Jews, America, Right, Wrong, Red, White, and Blue and Black
Do not stand idly by while your neighbor’s blood is shed
לֹא תַעֲמֹד עַל דַּם רֵעֶךָ
Ten days ago Elie Wiesel died in his home in New York City. Wiesel lived his life following Leviticus 19:16, which teaches us to not stand idly by when we see injustice. In his 2011 commencement speech at Washington University, Wiesel amplified on the importance of this commandment, to him.
The greatest commandment, to me, … in the Bible is, “Thou shall not stand idly by.” Which means when you witness an injustice, don’t stand idly by. When you hear of a person or a group being persecuted, do not stand idly by. When there is something wrong in the community around you — or far way — do not stand idly by.
The actual translation of Leviticus 19:16 is “Do not stand idly by while your neighbor’s blood is shed.”In the ten days since Wiesel’s death, the United States of America has come face to face, yet again, with the indisputable truth that our country has a race problem.
As an American Jew, I question whether I have been standing idly by. Have I been too silent, and if so, is there a reason for my silence? A reason, not an excuse, but a reason.
Then I came across an opinion article written by Rabbi David Stern of Temple Emanu-El in Dallas. For me, the article hit home. As I stated when I posted the article to Facebook, please take a few minutes to read the article; it is well written and on-point. I am not asking anyone to agree with everything Rabbi Stern writes, just to absorb the sentiment. Specifically, beginning with the part about why some people have been silent in the wake of the tragedies of this past week. Vayidom Aharon. “And Aaron fell silent.”
Below is Rabbi David Stern's opinion article published in Haaretz on July 11, 2016.
Jews Must Experience the Pain of America's Racial Rift - and Its Healing
Jewish involvement in the civil rights movement 50 years ago does not grant us a free pass today. We Jews have to hear about racism and white privilege, even when it hurts to listen.
Jewish involvement in the civil rights movement 50 years ago does not grant us a free pass today. We Jews have to hear about racism and white privilege, even when it hurts to listen.
Religion is sometimes unfairly derided for offering simple answers to complex questions. There was no room for simplistic religion in Dallas this past week. As Mayor Mike Rawlings eloquently said at an interfaith vigil on Friday, we can only address the horror of this past week if we are able to hold simultaneous truths: that we have seen too many of our nation’s police commit acts of violence towards innocent civilians of color; and that the vast majority of our police risk their own lives to protect the lives and freedoms of all our citizens.
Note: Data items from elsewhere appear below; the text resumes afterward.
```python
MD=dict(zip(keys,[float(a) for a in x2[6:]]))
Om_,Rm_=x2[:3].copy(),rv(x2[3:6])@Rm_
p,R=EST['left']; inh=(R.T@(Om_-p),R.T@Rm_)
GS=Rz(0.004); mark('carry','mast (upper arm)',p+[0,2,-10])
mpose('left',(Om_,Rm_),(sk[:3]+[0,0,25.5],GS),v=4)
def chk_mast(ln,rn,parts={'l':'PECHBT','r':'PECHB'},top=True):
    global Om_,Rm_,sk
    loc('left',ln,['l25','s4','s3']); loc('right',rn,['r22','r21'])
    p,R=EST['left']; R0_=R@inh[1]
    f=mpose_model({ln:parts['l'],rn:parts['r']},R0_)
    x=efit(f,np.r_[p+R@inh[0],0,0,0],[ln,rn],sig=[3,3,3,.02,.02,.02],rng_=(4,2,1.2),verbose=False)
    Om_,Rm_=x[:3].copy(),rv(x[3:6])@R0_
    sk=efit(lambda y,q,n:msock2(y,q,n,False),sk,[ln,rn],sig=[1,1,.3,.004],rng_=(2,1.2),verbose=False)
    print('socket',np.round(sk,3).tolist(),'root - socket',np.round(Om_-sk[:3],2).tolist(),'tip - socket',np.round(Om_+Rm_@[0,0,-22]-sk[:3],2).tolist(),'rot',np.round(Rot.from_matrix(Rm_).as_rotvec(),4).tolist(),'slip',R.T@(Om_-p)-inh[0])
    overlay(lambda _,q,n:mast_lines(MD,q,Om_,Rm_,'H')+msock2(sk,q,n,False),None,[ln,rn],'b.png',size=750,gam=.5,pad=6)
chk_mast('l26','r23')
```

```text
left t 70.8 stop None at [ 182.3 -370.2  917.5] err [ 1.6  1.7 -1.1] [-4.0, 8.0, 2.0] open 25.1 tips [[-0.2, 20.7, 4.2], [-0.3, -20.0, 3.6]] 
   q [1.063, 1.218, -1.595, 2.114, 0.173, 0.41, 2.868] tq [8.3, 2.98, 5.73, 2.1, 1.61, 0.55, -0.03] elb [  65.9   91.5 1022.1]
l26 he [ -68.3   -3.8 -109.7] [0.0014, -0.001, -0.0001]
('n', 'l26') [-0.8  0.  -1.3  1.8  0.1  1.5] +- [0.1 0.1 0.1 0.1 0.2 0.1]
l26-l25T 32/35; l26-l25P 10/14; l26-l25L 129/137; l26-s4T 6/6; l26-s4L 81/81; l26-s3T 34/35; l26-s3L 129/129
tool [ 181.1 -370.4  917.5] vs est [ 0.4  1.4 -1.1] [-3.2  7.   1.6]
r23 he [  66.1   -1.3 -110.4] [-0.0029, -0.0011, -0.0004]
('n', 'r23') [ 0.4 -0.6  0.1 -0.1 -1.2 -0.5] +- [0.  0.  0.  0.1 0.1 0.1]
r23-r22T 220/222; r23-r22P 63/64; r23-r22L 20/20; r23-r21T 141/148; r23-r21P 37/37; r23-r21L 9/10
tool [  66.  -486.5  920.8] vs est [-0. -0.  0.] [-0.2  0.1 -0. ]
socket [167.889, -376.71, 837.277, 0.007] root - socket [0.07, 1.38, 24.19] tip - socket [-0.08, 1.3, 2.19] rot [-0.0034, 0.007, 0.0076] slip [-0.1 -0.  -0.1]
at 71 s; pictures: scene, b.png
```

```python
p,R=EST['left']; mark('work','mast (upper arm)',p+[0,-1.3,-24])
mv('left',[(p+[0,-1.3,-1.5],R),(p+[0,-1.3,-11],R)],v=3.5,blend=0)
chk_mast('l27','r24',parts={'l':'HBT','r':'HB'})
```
Grief is grief. It might be overlaid by dramatic circumstance, by political turmoil, by violence and fear. But grief is grief, and that is why as last Thursday night turned to Friday morning, none of us knew what to say. Our silence was in part an expression of respect: in the immediate aftermath of the fatal shooting of five Dallas police officers, it was not the time for analysis, nor for building a bully pulpit on blood and tears. Here in Dallas, as throughout America, our voices cracked because our hearts broke.
People quoted the Psalmist without knowing it: How long, O Lord, how long? How much violence, how much distrust, how many guns, how many innocent lives lost? The fact that someone gunned down policemen who were protecting marchers who were protesting police violence was an irony almost too painful to bear.
When, in the Book of Leviticus, Aaron’s sons perish for offering a strange fire, the Torah is painfully terse in describing his reaction: Vayidom Aharon. “And Aaron fell silent.” Without presuming the intimacy or depth of loss of these officers’ families, we felt Aaron’s silence echo in our own: in bewilderment and frustration, sadness and fear.
Here are the truths which defy simple answers: that a white teenager and a black teenager see the symbol of a police cruiser through radically different lenses related to dramatically different experiences, and that you dress those same two kids in the same hooded sweatshirt, and they will receive radically different reactions. That slavery is a blight on our nation’s history, but does not have to be the defining force in shaping our future. That we know precious little of the lived experience of the people with whom we share our streets and our cities. That precisely at a time when words feel so inadequate, we must be aware of their great power to do both harm and good.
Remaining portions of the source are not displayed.